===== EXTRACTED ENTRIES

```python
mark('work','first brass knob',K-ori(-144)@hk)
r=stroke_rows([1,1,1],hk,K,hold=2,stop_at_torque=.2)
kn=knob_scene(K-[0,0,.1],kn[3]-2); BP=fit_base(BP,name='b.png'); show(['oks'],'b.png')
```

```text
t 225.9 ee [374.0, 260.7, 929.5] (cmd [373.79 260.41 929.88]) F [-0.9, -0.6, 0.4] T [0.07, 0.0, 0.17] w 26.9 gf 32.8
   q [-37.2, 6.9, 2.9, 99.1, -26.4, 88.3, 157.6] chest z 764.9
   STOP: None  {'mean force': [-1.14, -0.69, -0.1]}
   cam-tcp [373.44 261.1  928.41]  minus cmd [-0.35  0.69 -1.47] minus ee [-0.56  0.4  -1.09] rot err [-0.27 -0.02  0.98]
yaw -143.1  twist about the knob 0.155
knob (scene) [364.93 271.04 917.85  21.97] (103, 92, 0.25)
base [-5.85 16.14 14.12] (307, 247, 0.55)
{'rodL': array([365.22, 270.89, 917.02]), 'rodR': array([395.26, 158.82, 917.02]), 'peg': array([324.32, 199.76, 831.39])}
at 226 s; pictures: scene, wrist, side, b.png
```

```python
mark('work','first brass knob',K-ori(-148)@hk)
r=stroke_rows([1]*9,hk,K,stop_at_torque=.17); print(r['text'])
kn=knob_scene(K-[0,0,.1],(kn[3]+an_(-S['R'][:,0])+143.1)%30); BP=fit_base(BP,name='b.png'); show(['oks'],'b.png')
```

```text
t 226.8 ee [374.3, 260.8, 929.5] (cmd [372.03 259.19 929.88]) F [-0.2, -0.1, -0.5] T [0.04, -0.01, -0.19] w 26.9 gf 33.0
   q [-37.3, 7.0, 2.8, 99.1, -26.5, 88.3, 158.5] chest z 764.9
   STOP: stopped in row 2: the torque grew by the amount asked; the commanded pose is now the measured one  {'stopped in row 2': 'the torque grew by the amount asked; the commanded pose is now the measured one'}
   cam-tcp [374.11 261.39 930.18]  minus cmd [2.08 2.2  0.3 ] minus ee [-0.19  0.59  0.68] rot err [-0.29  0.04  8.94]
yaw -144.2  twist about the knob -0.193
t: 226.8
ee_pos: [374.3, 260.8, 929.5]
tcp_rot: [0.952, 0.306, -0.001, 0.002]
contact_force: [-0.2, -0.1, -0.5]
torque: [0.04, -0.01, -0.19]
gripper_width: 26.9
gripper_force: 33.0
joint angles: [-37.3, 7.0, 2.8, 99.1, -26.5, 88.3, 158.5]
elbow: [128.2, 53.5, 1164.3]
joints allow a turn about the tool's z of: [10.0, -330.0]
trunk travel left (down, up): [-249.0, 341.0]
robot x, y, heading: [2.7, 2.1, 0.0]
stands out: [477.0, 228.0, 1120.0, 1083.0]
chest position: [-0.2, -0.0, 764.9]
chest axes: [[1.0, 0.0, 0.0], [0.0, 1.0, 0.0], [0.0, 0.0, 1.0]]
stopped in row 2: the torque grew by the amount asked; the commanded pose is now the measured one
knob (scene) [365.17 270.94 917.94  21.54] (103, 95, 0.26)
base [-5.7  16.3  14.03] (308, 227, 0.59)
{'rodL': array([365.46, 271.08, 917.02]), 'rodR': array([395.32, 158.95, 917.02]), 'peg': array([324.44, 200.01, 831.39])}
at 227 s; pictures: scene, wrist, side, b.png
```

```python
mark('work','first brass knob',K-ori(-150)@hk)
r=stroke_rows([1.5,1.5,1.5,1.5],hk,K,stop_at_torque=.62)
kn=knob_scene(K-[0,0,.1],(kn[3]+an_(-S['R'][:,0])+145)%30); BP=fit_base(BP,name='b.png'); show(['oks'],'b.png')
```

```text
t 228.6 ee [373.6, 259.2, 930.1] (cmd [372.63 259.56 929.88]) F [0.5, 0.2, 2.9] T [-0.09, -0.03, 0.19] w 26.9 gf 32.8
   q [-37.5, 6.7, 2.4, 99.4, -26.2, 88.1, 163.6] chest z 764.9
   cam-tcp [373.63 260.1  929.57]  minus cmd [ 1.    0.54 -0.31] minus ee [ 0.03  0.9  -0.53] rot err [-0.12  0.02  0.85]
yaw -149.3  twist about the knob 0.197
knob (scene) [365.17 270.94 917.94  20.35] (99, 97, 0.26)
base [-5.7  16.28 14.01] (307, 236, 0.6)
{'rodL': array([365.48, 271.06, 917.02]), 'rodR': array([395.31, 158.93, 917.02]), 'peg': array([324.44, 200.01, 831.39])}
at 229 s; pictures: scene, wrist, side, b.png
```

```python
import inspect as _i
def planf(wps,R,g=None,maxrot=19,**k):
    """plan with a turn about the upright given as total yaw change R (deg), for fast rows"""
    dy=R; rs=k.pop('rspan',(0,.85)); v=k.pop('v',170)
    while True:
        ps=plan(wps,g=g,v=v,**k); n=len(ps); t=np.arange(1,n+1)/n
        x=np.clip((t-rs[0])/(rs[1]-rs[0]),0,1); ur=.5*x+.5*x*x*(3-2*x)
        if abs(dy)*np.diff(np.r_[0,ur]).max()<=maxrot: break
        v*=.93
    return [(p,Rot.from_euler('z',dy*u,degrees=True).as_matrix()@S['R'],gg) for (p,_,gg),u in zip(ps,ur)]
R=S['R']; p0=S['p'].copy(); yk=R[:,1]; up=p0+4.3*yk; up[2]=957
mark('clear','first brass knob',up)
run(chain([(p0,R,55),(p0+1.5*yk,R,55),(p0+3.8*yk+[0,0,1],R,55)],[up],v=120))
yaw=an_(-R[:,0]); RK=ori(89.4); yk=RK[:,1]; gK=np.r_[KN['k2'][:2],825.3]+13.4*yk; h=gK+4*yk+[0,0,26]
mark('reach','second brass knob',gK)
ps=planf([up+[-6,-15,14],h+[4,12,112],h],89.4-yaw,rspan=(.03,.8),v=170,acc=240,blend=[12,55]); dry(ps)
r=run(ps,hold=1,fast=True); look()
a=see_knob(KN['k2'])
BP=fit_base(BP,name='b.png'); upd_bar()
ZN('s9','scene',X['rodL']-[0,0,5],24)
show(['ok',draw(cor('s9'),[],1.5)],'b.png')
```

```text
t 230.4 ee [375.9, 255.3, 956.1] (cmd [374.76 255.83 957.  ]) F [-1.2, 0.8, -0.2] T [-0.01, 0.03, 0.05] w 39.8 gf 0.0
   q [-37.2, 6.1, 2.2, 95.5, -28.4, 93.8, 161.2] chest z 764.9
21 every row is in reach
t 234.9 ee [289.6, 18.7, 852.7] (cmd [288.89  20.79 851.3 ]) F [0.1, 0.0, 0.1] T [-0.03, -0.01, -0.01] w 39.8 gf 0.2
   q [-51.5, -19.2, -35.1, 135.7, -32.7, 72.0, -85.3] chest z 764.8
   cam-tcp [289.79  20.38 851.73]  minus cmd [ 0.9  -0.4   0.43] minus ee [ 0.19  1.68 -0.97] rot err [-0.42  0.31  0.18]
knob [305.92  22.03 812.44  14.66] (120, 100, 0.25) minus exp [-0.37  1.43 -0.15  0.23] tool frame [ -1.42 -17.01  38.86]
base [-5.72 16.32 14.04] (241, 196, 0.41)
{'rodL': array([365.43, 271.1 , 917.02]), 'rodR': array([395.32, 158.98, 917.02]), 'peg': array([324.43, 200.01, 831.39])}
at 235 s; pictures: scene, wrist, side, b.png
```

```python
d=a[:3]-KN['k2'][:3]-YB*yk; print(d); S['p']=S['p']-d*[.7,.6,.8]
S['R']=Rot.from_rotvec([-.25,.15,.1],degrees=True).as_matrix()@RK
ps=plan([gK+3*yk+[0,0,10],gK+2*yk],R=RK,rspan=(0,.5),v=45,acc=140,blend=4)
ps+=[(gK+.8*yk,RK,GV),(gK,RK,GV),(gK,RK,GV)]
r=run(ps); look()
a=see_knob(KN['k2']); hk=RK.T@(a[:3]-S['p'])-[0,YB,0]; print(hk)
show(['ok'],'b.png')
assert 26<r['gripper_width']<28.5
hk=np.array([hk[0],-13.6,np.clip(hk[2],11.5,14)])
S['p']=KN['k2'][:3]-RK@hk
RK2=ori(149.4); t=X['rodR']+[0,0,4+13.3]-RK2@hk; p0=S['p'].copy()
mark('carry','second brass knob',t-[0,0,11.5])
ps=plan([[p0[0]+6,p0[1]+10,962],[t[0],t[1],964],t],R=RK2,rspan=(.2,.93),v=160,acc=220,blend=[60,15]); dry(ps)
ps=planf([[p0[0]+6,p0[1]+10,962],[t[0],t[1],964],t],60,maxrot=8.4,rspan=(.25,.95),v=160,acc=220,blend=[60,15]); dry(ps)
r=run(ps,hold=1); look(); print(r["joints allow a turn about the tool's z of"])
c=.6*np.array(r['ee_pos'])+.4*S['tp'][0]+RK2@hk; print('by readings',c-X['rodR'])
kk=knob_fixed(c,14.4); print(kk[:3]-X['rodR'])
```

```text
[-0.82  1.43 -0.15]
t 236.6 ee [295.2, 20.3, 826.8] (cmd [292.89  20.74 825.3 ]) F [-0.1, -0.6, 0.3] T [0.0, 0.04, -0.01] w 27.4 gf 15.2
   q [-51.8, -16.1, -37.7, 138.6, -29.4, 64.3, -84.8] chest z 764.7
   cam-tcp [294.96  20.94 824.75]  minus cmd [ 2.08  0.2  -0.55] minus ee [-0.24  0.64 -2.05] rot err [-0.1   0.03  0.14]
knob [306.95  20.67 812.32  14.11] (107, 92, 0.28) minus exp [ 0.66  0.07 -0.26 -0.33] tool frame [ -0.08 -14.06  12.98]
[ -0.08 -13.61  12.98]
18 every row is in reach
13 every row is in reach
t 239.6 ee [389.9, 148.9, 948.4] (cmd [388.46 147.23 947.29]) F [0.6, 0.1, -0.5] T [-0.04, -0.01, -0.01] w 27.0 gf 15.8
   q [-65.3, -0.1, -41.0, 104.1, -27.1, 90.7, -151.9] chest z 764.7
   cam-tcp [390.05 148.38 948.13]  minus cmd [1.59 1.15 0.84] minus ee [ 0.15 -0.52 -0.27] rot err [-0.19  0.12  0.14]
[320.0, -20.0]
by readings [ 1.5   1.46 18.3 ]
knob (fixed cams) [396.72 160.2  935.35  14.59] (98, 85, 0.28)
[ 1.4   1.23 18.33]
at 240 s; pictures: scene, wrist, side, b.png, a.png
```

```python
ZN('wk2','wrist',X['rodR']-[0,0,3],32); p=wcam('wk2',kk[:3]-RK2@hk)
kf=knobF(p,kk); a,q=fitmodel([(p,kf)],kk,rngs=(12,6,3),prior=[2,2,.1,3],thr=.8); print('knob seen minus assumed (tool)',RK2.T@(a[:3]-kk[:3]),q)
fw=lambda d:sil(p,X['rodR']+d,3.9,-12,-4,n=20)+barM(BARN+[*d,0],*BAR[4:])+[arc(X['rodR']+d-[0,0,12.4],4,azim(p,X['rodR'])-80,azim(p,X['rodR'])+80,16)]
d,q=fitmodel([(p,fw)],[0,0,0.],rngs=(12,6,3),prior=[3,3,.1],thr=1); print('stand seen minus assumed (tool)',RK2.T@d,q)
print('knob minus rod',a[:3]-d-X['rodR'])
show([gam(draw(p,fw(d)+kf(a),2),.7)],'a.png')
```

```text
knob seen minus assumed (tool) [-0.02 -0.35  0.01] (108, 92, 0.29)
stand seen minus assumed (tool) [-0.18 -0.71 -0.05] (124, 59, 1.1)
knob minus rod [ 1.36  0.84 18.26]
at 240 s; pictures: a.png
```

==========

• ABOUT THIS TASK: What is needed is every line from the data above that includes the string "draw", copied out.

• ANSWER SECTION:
show(['ok',draw(cor('s9'),[],1.5)],'b.png')
show([gam(draw(p,fw(d)+kf(a),2),.7)],'a.png')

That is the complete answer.